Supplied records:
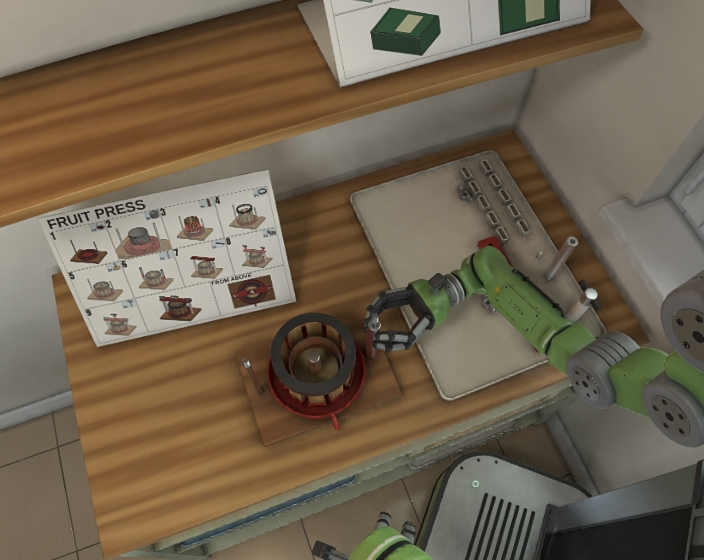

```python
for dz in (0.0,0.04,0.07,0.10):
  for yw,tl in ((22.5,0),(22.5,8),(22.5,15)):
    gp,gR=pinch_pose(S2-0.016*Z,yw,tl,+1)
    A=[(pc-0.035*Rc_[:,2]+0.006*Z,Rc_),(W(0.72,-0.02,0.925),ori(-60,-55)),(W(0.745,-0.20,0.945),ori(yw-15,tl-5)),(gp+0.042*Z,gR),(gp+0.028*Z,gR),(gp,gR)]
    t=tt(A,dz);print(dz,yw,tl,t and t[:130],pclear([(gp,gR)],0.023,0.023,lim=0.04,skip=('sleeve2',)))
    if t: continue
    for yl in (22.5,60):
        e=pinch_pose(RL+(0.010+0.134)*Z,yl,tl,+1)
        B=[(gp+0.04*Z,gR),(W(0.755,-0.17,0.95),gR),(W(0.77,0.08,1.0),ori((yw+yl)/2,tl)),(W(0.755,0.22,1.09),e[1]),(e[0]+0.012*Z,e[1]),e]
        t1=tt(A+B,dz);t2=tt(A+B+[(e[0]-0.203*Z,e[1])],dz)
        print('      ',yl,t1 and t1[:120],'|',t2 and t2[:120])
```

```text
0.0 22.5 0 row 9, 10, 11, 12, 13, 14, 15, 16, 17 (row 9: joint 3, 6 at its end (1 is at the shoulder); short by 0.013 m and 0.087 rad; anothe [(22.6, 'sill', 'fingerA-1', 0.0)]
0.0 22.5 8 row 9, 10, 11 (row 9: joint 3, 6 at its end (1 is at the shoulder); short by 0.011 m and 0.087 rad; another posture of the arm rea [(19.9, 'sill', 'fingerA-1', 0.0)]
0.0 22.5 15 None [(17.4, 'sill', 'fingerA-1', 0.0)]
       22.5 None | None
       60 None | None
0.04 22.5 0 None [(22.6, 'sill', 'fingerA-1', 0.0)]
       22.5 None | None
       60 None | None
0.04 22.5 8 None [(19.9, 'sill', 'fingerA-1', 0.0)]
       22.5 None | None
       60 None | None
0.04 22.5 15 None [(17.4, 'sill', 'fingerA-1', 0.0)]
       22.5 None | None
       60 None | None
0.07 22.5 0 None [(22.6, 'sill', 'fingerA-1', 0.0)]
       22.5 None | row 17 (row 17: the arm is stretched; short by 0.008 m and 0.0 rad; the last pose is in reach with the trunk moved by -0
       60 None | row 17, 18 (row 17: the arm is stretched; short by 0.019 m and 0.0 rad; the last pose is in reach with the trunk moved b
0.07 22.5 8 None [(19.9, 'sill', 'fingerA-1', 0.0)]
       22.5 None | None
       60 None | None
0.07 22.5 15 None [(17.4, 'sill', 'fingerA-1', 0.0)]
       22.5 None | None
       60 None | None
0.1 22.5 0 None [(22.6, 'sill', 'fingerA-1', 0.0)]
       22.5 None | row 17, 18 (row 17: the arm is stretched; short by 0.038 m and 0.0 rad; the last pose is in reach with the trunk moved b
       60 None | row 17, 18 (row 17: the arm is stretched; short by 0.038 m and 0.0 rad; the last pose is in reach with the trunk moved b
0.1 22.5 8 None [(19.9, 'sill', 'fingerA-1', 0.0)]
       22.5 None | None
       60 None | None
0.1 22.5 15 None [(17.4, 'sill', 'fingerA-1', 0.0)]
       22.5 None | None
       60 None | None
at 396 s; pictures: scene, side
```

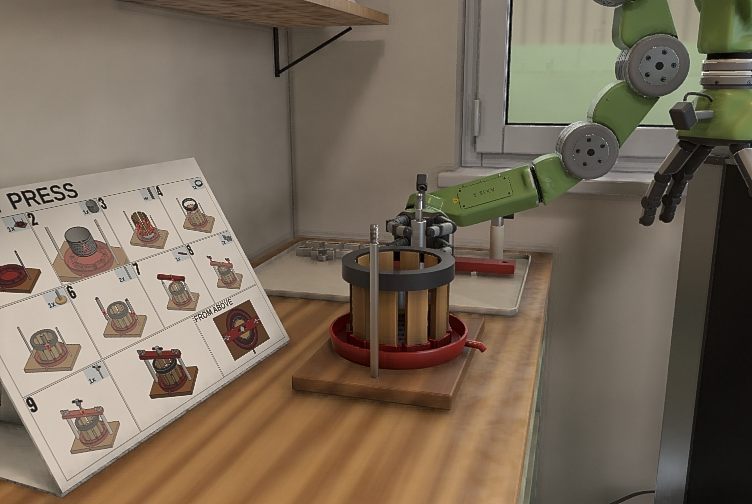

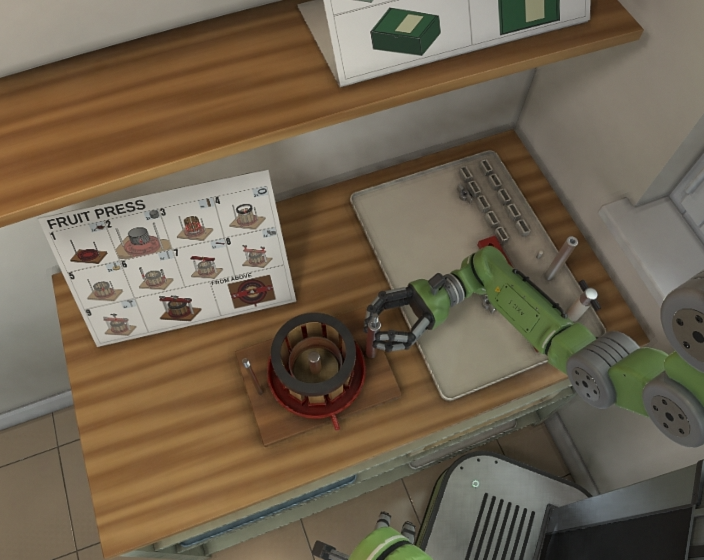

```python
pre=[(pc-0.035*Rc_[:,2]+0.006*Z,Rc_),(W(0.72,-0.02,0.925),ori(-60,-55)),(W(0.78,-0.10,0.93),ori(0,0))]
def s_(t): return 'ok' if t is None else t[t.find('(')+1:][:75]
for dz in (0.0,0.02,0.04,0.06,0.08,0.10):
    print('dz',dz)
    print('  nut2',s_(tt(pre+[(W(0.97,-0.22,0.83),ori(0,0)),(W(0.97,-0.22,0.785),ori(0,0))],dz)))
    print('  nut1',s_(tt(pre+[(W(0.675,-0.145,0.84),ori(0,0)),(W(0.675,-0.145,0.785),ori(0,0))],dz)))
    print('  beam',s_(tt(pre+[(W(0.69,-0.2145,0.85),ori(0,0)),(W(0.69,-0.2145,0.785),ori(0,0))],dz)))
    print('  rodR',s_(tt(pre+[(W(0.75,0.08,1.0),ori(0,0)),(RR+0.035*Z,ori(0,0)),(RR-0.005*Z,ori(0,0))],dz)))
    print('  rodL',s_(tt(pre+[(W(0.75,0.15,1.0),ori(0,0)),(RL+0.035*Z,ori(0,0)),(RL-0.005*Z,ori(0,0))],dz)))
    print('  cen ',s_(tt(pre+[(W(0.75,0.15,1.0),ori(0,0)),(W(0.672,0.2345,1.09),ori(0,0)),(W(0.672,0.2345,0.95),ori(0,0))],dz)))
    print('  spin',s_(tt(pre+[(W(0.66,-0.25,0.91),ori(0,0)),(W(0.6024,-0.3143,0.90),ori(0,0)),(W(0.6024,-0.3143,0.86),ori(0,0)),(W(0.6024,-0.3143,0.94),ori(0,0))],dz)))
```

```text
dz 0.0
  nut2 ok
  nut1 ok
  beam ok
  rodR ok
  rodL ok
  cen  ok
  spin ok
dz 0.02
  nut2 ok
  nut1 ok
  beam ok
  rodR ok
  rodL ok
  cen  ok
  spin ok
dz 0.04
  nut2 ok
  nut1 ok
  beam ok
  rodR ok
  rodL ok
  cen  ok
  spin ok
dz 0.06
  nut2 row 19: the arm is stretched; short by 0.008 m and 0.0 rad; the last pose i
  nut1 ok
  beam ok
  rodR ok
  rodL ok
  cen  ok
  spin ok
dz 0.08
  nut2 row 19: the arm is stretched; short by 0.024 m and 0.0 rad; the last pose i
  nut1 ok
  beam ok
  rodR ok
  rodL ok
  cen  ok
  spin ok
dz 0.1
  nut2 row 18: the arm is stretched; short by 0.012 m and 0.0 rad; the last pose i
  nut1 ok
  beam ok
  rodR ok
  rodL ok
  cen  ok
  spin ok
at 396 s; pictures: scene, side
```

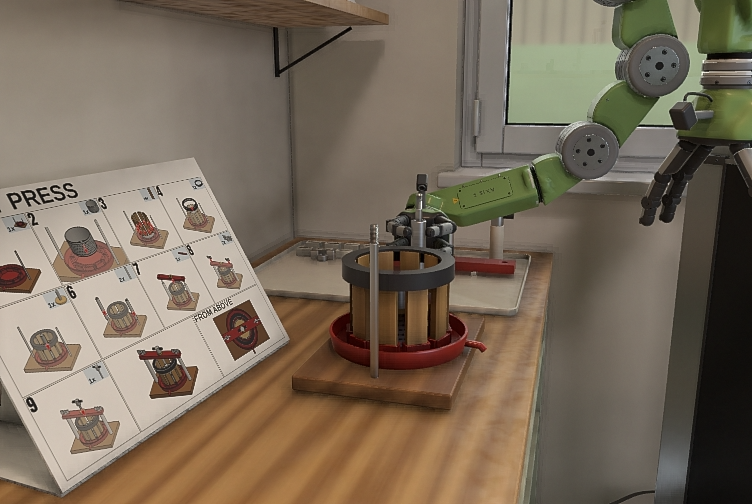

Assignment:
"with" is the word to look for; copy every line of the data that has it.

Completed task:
       22.5 None | row 17 (row 17: the arm is stretched; short by 0.008 m and 0.0 rad; the last pose is in reach with the trunk moved by -0
       60 None | row 17, 18 (row 17: the arm is stretched; short by 0.019 m and 0.0 rad; the last pose is in reach with the trunk moved b
       22.5 None | row 17, 18 (row 17: the arm is stretched; short by 0.038 m and 0.0 rad; the last pose is in reach with the trunk moved b
       60 None | row 17, 18 (row 17: the arm is stretched; short by 0.038 m and 0.0 rad; the last pose is in reach with the trunk moved b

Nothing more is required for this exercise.